- AUD / USD appears poised for a third consecutive day of gains, driven by a weaker US Dollar.
- The pair is currently testing a downtrend linking the January highs, a break above which would be a bullish sign.
The AUD/USD appears poised for a third straight day of gains as the currency pair takes full advantage of a further decline in the US dollar; AUD / USD has convincingly regained the 0.7700 level on Tuesday and now appears to be testing a downtrend linking the downtrend highs touched in January. For the time being, gains have stalled at around 0.7730 and the pair is currently trading higher at about 30 pips or 0.4% on the day, but a break above this downtrend could open the door for an acceleration of appreciation. recent and perhaps a test of the 2021 highs just north of the 0.7800 level.
Correlated assets
Eyes will be firmly on price action in asset classes that are positively correlated to the Australian dollar, such as equity markets, copper and iron ore markets, as well as crude oil and gold. Stocks and crude oil have taken a breather after a recent solid earnings streak, but metals have seen strong gains, with iron ore boosted as the PBoC action eases China’s liquidity concerns, the Copper driven by the weaker US dollar and hopes for stimulus and precious metals driven as real US yields decline If these trends continue, as well as stocks and crude oil markets start to rise again, the Australian dollar would be a prime candidate for the G10 FX for more profit.

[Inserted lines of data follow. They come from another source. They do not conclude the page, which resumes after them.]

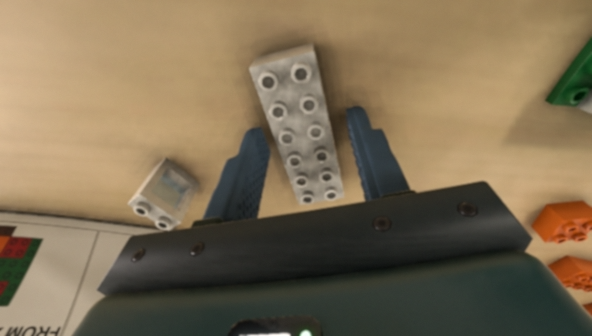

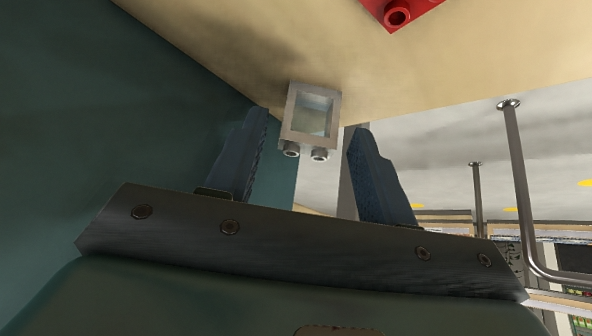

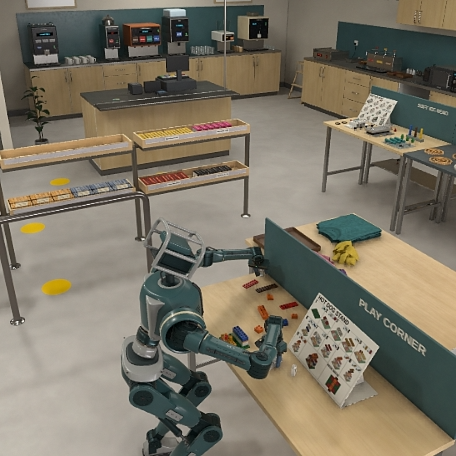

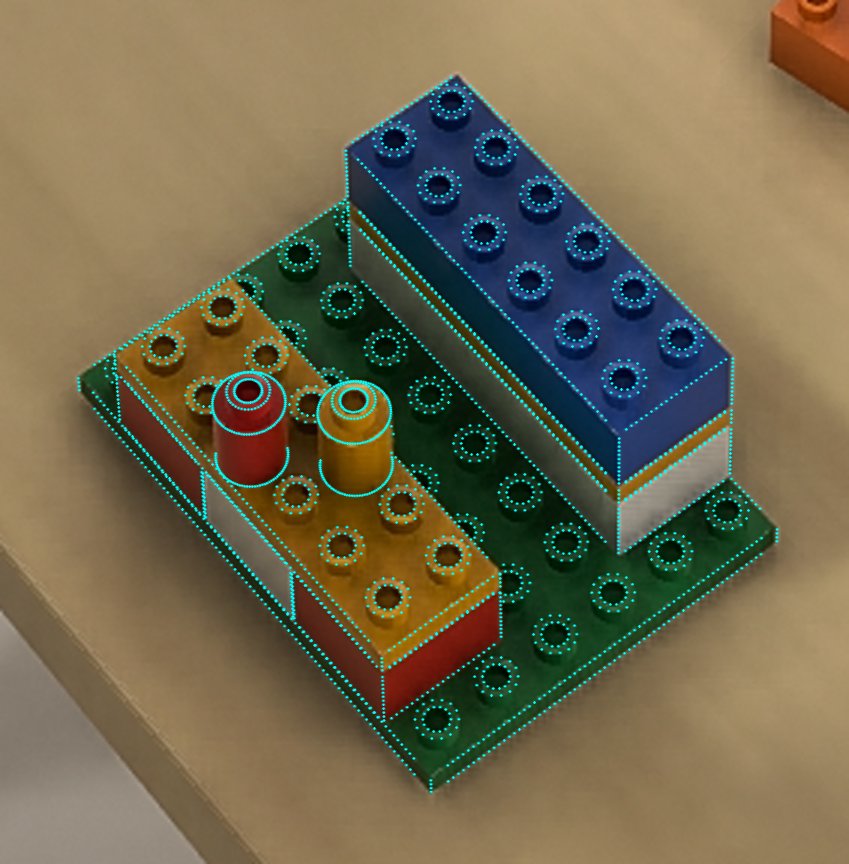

Basics of the Australian National
NAB released its latest business survey, collected in January, during the Asia Pacific session on Tuesday; The bank’s business confidence index rose to 10 from 4 in December, but the business conditions index fell to 7 from 14 last month. NAB Group Chief Economist Alan Oster commented that “business started the year on a more optimistic tone, even as conditions relaxed from the strength we saw in December … Importantly, employment conditions remain unchanged. positive territory, so companies in general are still expanding their workforce. “
In a good sign for the Australian job market, the NAB survey’s measure of capacity utilization rose to 81.0% in January, which is around its pre-Covid-19 levels. Oster was optimistic about the prospect of higher gains in capacity utilization; “We expect capacity utilization to increase further in the coming months as demand recovers, which, in turn, should prompt companies to consider expanding capacity through contracting or investment,” he said.
The AUD seemed not to pay much attention to the survey, with its focus much more on global risk and the dynamics of the US dollar and movements in correlated asset classes.